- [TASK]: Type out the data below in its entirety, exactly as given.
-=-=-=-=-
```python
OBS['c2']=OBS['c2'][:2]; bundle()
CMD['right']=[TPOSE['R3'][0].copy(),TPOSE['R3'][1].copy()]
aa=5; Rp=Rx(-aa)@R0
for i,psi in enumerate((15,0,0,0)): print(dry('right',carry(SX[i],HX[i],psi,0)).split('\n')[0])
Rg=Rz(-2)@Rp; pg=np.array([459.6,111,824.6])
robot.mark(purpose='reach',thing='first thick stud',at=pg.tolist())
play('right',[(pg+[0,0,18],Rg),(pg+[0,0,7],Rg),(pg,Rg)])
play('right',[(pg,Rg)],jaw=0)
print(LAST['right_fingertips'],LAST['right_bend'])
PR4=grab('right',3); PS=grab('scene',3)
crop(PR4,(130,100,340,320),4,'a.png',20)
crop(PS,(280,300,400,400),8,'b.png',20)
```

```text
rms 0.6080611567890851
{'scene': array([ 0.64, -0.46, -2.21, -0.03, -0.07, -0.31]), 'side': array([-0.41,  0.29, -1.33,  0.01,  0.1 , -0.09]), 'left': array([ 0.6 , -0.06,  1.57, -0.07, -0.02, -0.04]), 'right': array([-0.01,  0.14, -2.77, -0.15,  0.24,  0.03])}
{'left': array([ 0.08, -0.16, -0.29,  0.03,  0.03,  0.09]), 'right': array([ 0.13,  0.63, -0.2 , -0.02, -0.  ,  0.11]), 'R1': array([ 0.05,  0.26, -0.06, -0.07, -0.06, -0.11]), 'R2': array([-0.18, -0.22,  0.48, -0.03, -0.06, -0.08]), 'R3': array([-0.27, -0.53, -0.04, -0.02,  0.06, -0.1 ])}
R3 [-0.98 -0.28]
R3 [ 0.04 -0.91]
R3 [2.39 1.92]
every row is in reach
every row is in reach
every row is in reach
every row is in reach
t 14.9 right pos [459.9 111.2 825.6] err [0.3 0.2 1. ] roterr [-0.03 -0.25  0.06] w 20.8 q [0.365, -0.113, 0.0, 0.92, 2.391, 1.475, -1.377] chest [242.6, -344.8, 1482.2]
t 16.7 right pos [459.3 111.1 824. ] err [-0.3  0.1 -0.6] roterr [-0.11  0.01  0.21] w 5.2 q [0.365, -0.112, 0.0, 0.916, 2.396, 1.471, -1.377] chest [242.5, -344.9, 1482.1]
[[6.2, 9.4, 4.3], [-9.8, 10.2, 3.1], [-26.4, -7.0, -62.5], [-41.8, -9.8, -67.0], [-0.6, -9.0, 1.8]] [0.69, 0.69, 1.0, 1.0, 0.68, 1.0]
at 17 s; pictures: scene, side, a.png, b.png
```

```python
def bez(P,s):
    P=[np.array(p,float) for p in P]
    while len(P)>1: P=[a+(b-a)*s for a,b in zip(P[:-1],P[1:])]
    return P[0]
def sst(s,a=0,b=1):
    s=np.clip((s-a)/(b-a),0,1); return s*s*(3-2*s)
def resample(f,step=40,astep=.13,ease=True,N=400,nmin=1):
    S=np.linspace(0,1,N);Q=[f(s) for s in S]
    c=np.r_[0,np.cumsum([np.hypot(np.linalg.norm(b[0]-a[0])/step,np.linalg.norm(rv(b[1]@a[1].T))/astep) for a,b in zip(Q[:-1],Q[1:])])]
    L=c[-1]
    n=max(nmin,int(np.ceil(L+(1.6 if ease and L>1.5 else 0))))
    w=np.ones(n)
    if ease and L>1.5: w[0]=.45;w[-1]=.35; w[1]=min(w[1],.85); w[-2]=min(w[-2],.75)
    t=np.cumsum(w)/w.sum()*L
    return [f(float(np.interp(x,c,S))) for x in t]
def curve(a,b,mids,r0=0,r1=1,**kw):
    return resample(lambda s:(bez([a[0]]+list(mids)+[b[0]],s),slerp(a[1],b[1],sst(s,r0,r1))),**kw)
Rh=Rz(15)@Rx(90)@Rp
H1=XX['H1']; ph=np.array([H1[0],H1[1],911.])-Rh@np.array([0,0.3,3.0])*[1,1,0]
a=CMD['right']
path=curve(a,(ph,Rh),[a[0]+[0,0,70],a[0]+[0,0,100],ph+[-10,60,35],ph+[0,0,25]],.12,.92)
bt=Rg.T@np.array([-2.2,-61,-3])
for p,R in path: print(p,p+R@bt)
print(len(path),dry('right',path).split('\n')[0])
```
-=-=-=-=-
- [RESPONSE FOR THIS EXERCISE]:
```python
OBS['c2']=OBS['c2'][:2]; bundle()
CMD['right']=[TPOSE['R3'][0].copy(),TPOSE['R3'][1].copy()]
aa=5; Rp=Rx(-aa)@R0
for i,psi in enumerate((15,0,0,0)): print(dry('right',carry(SX[i],HX[i],psi,0)).split('\n')[0])
Rg=Rz(-2)@Rp; pg=np.array([459.6,111,824.6])
robot.mark(purpose='reach',thing='first thick stud',at=pg.tolist())
play('right',[(pg+[0,0,18],Rg),(pg+[0,0,7],Rg),(pg,Rg)])
play('right',[(pg,Rg)],jaw=0)
print(LAST['right_fingertips'],LAST['right_bend'])
PR4=grab('right',3); PS=grab('scene',3)
crop(PR4,(130,100,340,320),4,'a.png',20)
crop(PS,(280,300,400,400),8,'b.png',20)
```

```text
rms 0.6080611567890851
{'scene': array([ 0.64, -0.46, -2.21, -0.03, -0.07, -0.31]), 'side': array([-0.41,  0.29, -1.33,  0.01,  0.1 , -0.09]), 'left': array([ 0.6 , -0.06,  1.57, -0.07, -0.02, -0.04]), 'right': array([-0.01,  0.14, -2.77, -0.15,  0.24,  0.03])}
{'left': array([ 0.08, -0.16, -0.29,  0.03,  0.03,  0.09]), 'right': array([ 0.13,  0.63, -0.2 , -0.02, -0.  ,  0.11]), 'R1': array([ 0.05,  0.26, -0.06, -0.07, -0.06, -0.11]), 'R2': array([-0.18, -0.22,  0.48, -0.03, -0.06, -0.08]), 'R3': array([-0.27, -0.53, -0.04, -0.02,  0.06, -0.1 ])}
R3 [-0.98 -0.28]
R3 [ 0.04 -0.91]
R3 [2.39 1.92]
every row is in reach
every row is in reach
every row is in reach
every row is in reach
t 14.9 right pos [459.9 111.2 825.6] err [0.3 0.2 1. ] roterr [-0.03 -0.25  0.06] w 20.8 q [0.365, -0.113, 0.0, 0.92, 2.391, 1.475, -1.377] chest [242.6, -344.8, 1482.2]
t 16.7 right pos [459.3 111.1 824. ] err [-0.3  0.1 -0.6] roterr [-0.11  0.01  0.21] w 5.2 q [0.365, -0.112, 0.0, 0.916, 2.396, 1.471, -1.377] chest [242.5, -344.9, 1482.1]
[[6.2, 9.4, 4.3], [-9.8, 10.2, 3.1], [-26.4, -7.0, -62.5], [-41.8, -9.8, -67.0], [-0.6, -9.0, 1.8]] [0.69, 0.69, 1.0, 1.0, 0.68, 1.0]
at 17 s; pictures: scene, side, a.png, b.png
```

```python
def bez(P,s):
    P=[np.array(p,float) for p in P]
    while len(P)>1: P=[a+(b-a)*s for a,b in zip(P[:-1],P[1:])]
    return P[0]
def sst(s,a=0,b=1):
    s=np.clip((s-a)/(b-a),0,1); return s*s*(3-2*s)
def resample(f,step=40,astep=.13,ease=True,N=400,nmin=1):
    S=np.linspace(0,1,N);Q=[f(s) for s in S]
    c=np.r_[0,np.cumsum([np.hypot(np.linalg.norm(b[0]-a[0])/step,np.linalg.norm(rv(b[1]@a[1].T))/astep) for a,b in zip(Q[:-1],Q[1:])])]
    L=c[-1]
    n=max(nmin,int(np.ceil(L+(1.6 if ease and L>1.5 else 0))))
    w=np.ones(n)
    if ease and L>1.5: w[0]=.45;w[-1]=.35; w[1]=min(w[1],.85); w[-2]=min(w[-2],.75)
    t=np.cumsum(w)/w.sum()*L
    return [f(float(np.interp(x,c,S))) for x in t]
def curve(a,b,mids,r0=0,r1=1,**kw):
    return resample(lambda s:(bez([a[0]]+list(mids)+[b[0]],s),slerp(a[1],b[1],sst(s,r0,r1))),**kw)
Rh=Rz(15)@Rx(90)@Rp
H1=XX['H1']; ph=np.array([H1[0],H1[1],911.])-Rh@np.array([0,0.3,3.0])*[1,1,0]
a=CMD['right']
path=curve(a,(ph,Rh),[a[0]+[0,0,70],a[0]+[0,0,100],ph+[-10,60,35],ph+[0,0,25]],.12,.92)
bt=Rg.T@np.array([-2.2,-61,-3])
for p,R in path: print(p,p+R@bt)
print(len(path),dry('right',path).split('\n')[0])
```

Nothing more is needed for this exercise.